Philip Morton

Personal information
- Full name: Philip Howard Morton
- Born: 20 June 1857 Tatterford, Norfolk, England
- Died: 13 May 1925 (aged 67) Bournemouth, England
- Batting: Right-handed
- Bowling: Right-arm fast

Domestic team information
- 1878–1880: Cambridge University
- 1880–1882: Gentlemen
- 1884: Surrey
- Source: CricketArchive

= Philip Morton (cricketer) =

English cricketer and schoolmaster

Philip Howard Morton (20 June 1857 – 13 May 1925) was an English cricketer and schoolmaster.

He played for Cambridge, the Gentlemen, Surrey, and Norfolk.
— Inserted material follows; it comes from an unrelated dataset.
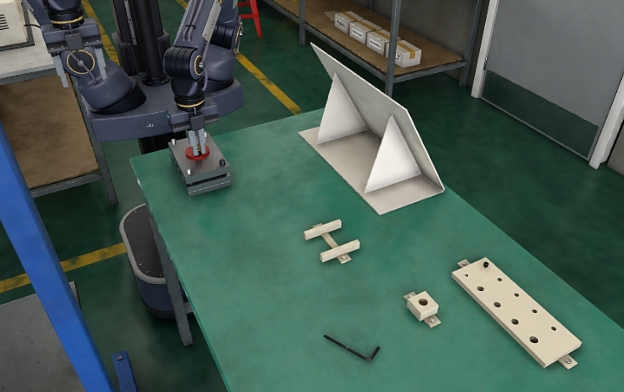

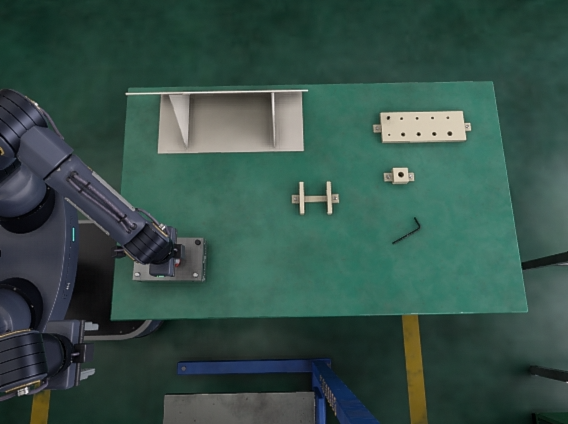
In the heyday of his teaching career, he was head master of the fashionable prep school Wixenford from 1903 to 1918.

==Life==
The second son of the Rev. E. H. Morton, and the younger brother of another first-class cricketer, C. H. Morton, the young Morton was educated at Rossall School and Trinity College, Cambridge. A right-arm fast bowler, he was a member of the famous Cambridge University team of 1878 which included A. P. Lucas, Alfred Lyttelton and his brother Edward, and A. G. Steel.

After Cambridge, Morton played for Surrey and the Gentlemen of England, and he retired from first-class cricket in 1886. He also played for Norfolk.
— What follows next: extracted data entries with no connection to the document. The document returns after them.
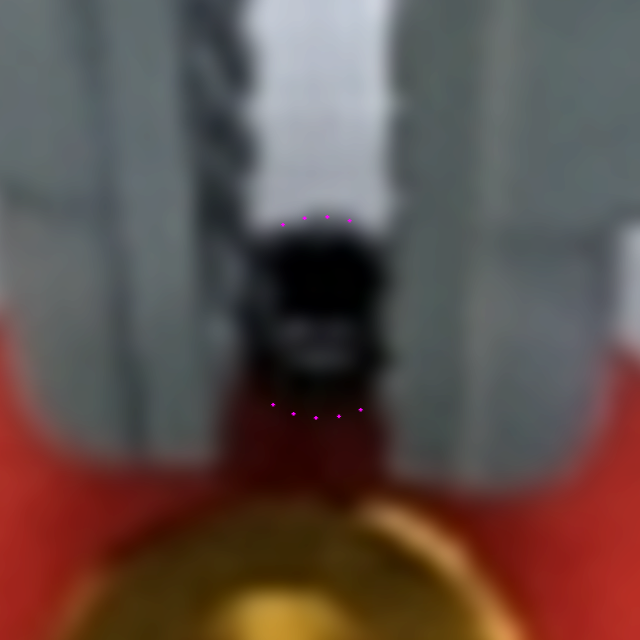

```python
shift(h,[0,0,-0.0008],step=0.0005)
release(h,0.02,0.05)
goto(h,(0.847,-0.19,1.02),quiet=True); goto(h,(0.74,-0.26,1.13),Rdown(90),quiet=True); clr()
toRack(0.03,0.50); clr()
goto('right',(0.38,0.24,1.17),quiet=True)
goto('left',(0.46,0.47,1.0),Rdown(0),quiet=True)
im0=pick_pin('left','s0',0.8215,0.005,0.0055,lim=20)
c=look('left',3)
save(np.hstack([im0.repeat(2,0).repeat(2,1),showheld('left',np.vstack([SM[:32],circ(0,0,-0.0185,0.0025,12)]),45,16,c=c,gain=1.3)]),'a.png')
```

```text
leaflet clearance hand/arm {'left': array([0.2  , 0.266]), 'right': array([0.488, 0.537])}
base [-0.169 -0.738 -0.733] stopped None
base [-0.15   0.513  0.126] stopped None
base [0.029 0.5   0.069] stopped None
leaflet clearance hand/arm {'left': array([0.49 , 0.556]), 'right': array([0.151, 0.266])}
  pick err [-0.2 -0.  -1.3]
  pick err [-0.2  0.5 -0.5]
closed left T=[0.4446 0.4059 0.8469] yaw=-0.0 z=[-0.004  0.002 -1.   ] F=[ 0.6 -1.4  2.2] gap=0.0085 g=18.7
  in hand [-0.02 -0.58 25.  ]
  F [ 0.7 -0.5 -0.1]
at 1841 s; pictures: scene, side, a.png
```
His career was as a schoolmaster, and he taught at Elstree School from 1880 to 1889, then was Head Master of Bracewell Hall, Skipton, from 1889 to 1896, of Scaitcliffe School, Englefield Green, from 1896 to 1903, and finally of Wixenford School, Wokingham, from 1903 to 1918.

He died on 15 May 1925 at Bournemouth, after an operation.